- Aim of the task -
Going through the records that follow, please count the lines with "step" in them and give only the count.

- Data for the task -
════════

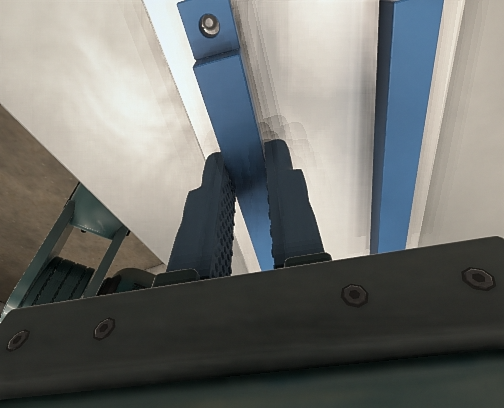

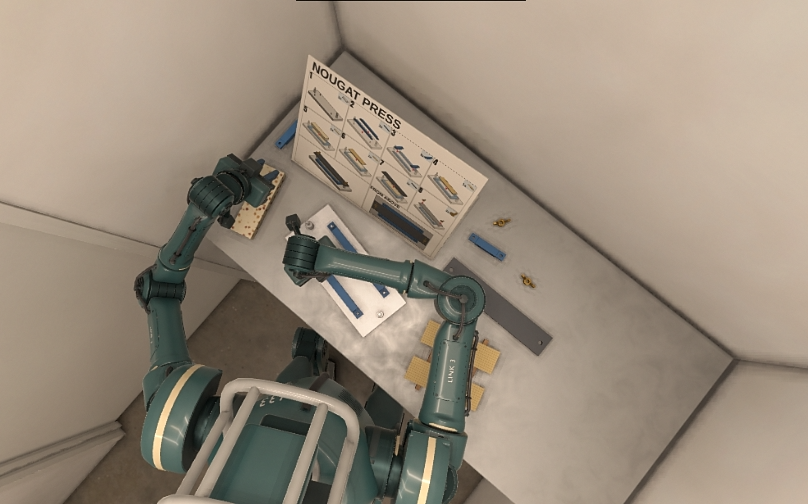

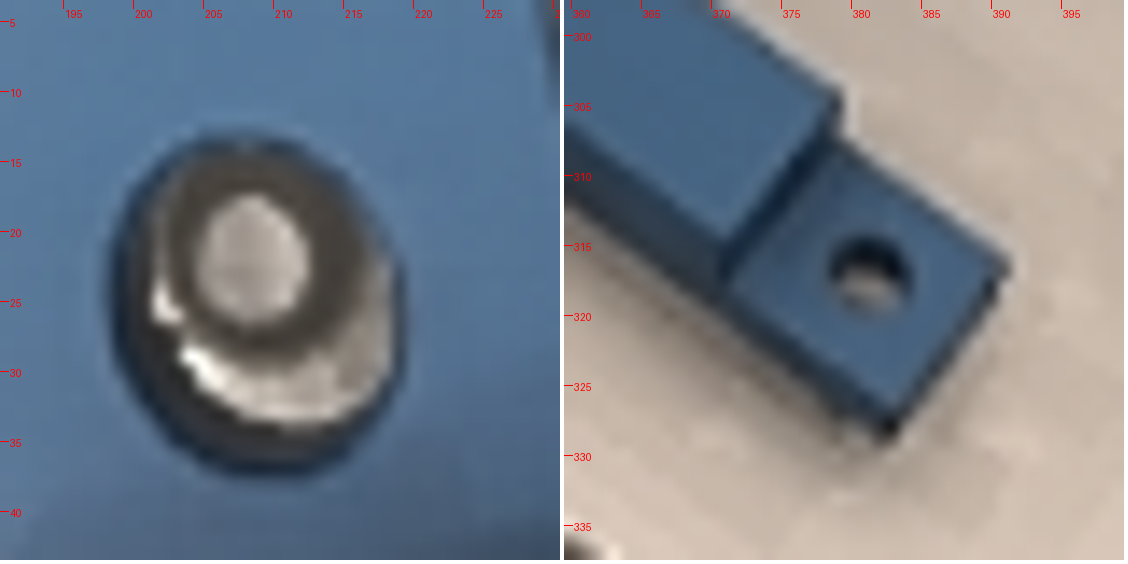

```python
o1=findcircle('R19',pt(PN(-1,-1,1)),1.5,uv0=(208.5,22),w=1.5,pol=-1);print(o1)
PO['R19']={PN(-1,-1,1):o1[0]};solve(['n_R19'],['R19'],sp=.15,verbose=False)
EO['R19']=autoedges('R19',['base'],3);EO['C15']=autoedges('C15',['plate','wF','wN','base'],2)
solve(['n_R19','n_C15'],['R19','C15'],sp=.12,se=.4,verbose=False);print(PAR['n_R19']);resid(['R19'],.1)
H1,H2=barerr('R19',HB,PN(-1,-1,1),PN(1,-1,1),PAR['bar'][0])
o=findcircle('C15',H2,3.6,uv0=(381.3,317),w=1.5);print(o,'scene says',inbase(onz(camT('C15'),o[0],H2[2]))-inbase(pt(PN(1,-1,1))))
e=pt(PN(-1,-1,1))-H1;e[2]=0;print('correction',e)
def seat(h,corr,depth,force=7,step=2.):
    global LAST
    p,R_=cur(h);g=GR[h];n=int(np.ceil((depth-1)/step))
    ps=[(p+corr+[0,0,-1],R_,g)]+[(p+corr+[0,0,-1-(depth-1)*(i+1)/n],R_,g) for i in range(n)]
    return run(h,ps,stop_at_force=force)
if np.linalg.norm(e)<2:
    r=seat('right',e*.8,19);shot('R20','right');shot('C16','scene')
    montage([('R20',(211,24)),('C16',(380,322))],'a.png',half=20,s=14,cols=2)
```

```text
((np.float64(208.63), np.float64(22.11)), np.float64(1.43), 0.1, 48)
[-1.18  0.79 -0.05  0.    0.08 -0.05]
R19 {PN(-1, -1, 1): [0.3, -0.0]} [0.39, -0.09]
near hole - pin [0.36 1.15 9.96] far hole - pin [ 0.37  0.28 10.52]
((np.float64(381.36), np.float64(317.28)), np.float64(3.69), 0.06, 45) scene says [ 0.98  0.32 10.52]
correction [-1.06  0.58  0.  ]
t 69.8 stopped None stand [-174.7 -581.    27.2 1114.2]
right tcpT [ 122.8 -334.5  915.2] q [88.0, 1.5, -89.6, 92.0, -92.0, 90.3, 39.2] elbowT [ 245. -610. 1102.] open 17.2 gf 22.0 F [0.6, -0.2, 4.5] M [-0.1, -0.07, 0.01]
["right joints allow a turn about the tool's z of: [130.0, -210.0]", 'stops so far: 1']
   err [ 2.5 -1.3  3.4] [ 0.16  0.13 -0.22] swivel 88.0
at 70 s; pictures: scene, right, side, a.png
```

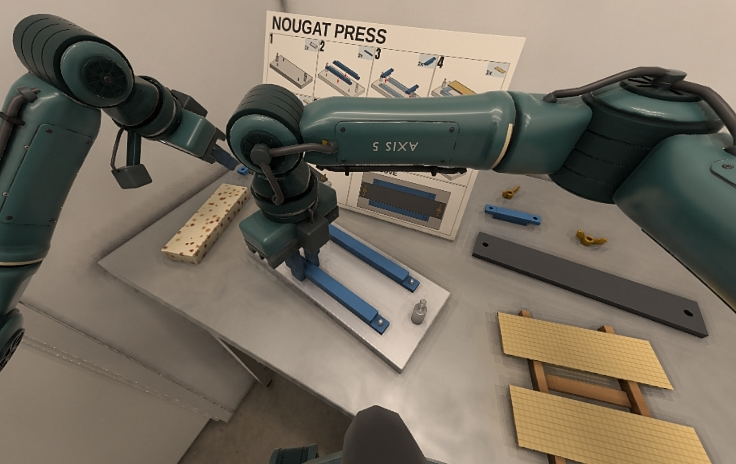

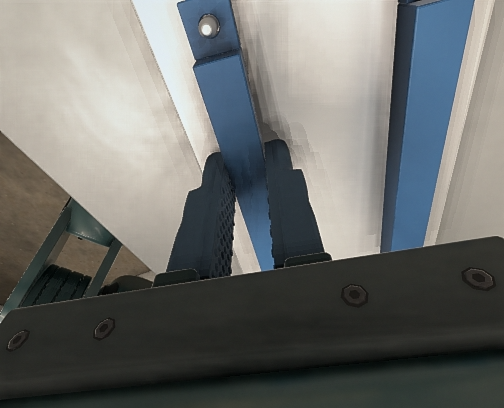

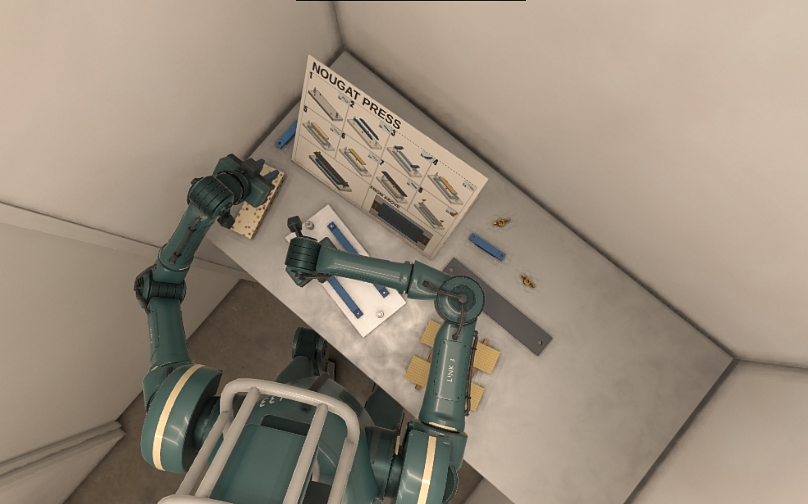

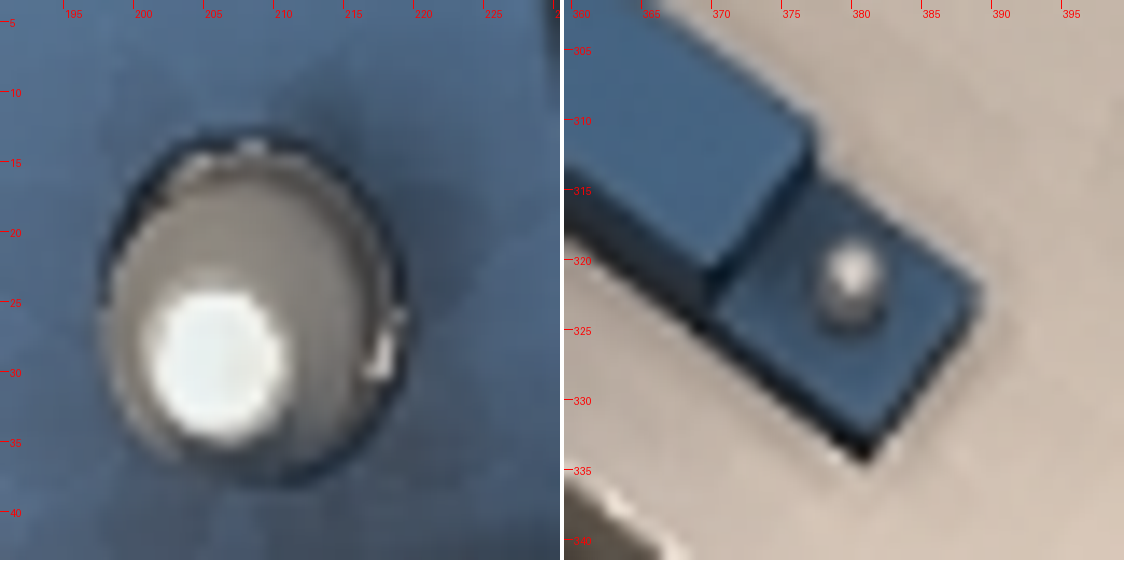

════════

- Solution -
2